Batteries are often situated under the floor of towed vehicles, in lined and protected compartments. Manufacturers know to give batteries lots of space, and to keep them away from anything that could cause a short circuit or be affected by the battery doing what it does. The trouble is that some users decide to fit more or bigger batteries, or to use the ‘spare’ extra space as useful storage for stuff like groundsheets, which are often wet. A moment’s thought will identify the error here!

Old-style flooded lead-acid batteries have all but disappeared now, thankfully. One of the by-products of sulphuric acid and lead plates is hydrogen gas; it’s the smallest atomic element, so slips though almost anything, it’s lighter than air so it rises, and is highly flammable. Think of the Hindenburg airship and its demise.
Dodgy DIY wiring, especially around solar panels, inverters and the 240v circuits, might not immediately be apparent – vehicles are nicely insulated on their rubber tyres, until someone standing on the ground grabs a door or hatch handle. It’s really a false economy to avoid paying a professional to do this stuff.

If your caravan, tug or motorhome is fitted with Lithium-Ion batteries a F-500 extinguisher is a major step towards putting out those batteries, which pose significant environmental and safety issues if they are ruptured.

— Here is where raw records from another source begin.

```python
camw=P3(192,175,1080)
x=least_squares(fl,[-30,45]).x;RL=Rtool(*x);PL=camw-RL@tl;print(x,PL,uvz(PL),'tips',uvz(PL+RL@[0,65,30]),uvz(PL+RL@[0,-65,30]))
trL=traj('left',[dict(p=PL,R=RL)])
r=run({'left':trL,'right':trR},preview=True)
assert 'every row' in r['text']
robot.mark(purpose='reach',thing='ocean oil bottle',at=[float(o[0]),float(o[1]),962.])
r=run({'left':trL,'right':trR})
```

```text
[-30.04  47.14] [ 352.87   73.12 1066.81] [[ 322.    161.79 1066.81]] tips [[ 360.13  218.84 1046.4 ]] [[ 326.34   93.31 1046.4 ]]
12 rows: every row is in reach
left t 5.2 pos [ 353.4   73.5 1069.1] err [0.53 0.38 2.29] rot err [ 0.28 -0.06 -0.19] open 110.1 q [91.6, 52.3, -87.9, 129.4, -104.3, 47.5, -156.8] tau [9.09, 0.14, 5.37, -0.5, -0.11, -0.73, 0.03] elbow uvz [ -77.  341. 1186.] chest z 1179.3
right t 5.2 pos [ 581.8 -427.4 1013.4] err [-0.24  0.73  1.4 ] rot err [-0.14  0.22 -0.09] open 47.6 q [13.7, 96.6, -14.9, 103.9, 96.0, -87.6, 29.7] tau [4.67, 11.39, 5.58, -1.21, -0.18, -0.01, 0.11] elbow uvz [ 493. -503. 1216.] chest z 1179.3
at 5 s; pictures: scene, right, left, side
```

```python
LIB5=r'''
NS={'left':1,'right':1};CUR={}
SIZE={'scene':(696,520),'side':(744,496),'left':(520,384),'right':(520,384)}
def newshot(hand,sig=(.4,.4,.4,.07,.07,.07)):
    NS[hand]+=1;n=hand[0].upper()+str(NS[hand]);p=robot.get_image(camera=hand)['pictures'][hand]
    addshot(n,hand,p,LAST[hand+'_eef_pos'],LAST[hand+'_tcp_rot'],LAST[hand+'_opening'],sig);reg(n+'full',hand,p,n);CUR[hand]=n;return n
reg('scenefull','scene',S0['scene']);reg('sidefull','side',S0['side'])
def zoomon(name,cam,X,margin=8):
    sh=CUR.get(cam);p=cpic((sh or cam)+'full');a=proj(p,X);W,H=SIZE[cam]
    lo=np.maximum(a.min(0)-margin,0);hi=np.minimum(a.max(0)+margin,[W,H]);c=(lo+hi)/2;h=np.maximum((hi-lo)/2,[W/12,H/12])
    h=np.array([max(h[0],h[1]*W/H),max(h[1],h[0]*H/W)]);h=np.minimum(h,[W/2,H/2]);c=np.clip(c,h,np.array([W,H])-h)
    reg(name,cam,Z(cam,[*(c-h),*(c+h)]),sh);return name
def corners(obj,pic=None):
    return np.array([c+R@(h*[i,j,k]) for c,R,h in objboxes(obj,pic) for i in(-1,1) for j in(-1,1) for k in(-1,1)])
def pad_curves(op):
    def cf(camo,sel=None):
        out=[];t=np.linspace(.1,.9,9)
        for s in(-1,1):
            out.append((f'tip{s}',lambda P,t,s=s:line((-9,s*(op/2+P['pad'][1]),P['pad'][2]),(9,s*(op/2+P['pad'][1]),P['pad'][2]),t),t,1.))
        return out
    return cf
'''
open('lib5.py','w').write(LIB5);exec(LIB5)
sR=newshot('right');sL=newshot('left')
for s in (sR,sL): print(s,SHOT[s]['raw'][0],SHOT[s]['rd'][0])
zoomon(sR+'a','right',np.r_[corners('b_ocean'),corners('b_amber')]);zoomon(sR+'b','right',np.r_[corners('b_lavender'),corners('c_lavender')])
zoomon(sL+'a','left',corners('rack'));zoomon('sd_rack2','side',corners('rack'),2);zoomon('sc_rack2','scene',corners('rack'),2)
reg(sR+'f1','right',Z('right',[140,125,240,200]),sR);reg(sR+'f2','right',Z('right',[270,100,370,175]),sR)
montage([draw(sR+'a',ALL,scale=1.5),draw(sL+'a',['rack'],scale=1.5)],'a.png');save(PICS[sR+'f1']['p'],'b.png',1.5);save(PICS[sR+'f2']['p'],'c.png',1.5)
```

Happily, the F-500 has no impact on the environment and is also useful on oil fires, although they are expensive and cannot easily be recharged.


Of course, fire isn’t the only thing which can go wrong, but it is the most common. In-transit damage can occur too – most commonly the loss of control at speed thanks to the usual array of road hazards such as fatigue, wildlife, other drivers and sudden road conditions like potholes. And the most common - poor weight distribution causing instability.

How to avoid or deal with the non-musical wiggles is a complex issue best covered separately, but if the worst has already occurred, the steps taken are the same as with any other vehicle crash. Evacuate all the people to safety and contact the emergency services by dialling triple zero (that’s 000 not OOO – triple oh will get you nowhere).

Where a caravan or RV incident differs from a regular vehicle collision is that the “house” part of your rig contains all the risks to life and limb mentioned above, with their associated hazards. What’s different is that in the impact, combustible or corrosive elements may have burst or been spilled. If the whole plot has either fallen over or become completely inverted, it’s probably a write-off anyway, but those liquids, fluids and burny, bitey things could get catastrophically worse in a heartbeat: consider the effects of a short-circuited wire as liquid fuel or gas reaches it from a ruptured tank or line.

Thus, the logical thing to do is to put a safe distance between you and the carnage but in the aftermath, people seldom do the sensible thing and well-meaning folk will inevitably stop and try to render aid, too close to a crash scene which is potentially highly volatile.

The growing number of electric vehicles and the use of multi-cell lithium batteries will surely increase in our recreational activities. This is a not-yet-fully understood area too, and something for another time and place. Let’s just leave it with the knowledge that a phenomenon known as ‘thermal runaway’ in the large tractive batteries used in electric vehicles has been known to re-ignite catastrophic fires days or even weeks after they’ve initially been extinguished.